In a Q&A for The Freelance Beat, Corcione outlines the value of whisper networks and the next steps for safeguarding freelance media professionals:
Moira Donegan faced severe consequences for starting the Shitty Media Men list, but she also received an outpouring of support. I haven't seen a social media equivalent of freelancers outing sexual harassers, but I have freelancers speak up about lack of payment. What can freelancers learn from the #MeToo movement and Donegan's choice to establish a whisper network?
I am really interested in freelancers working together to build worker power. As newsrooms unionize, we are left out, and understandably so. But I wonder what a freelancer's movement could look like when it's not masked by a pseudo-union disguised as a nonprofit that pretty much only offers for-profit health insurance.

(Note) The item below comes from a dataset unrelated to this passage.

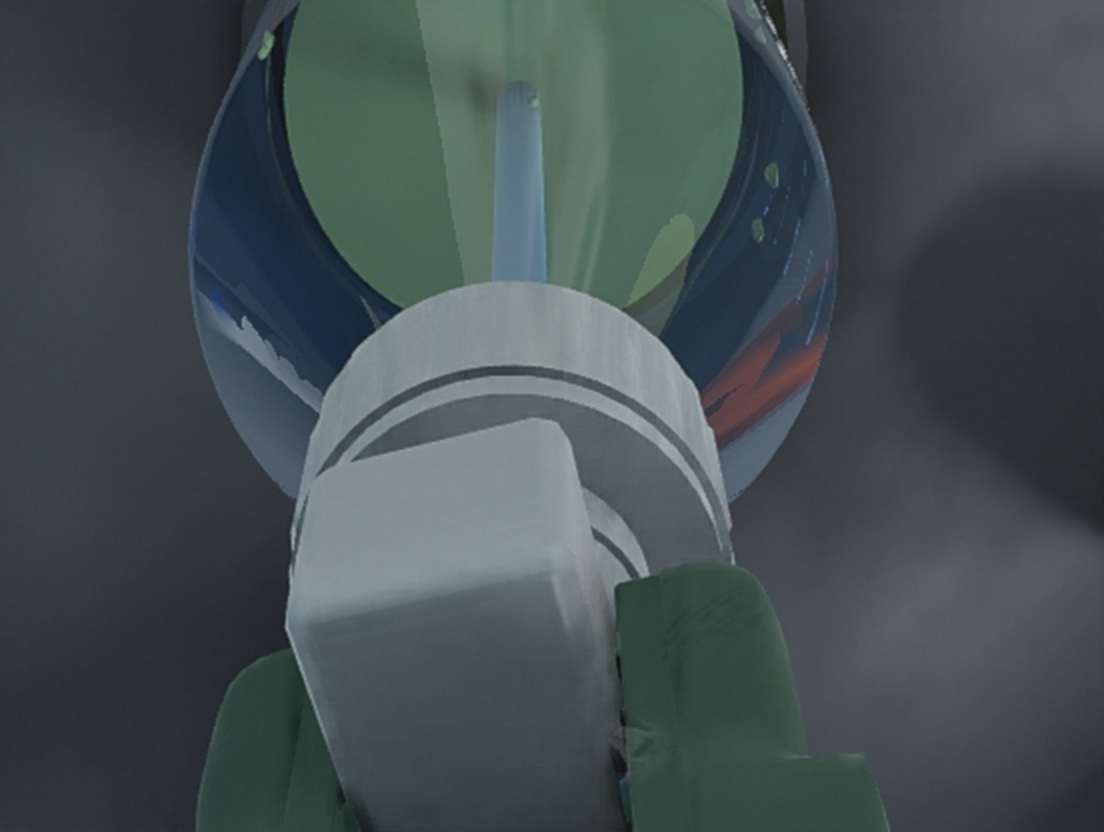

At the end of your paper, you point out that freelancers lack legal protections for sexual harassment cases. What should those protections look like? What are some examples of freelancer protections you'd like to see implemented?
In an ideal world, there wouldn't be sexual harassment or violence. There wouldn't be power structures in workplaces that enable sexual coercion. Some material protections we can aid freelancers with are:
establishing a protocol for reporting harassment and violence as a freelancer, which is included in our contracts
likewise, increasing communication with human resources departments
including us more often by inviting us to your Slack channels and holiday parties
understanding multi-marginalizations and how certain overlapping identities, such as Black transgender women of color, face higher rates of discrimination
identifying consequences, violations, and penalties for abusers
Whisper networks exist throughout the journalism industry. Why are whisper networks, whether warnings of “shitty media men” or publications that don't pay on time, also critical for freelancers?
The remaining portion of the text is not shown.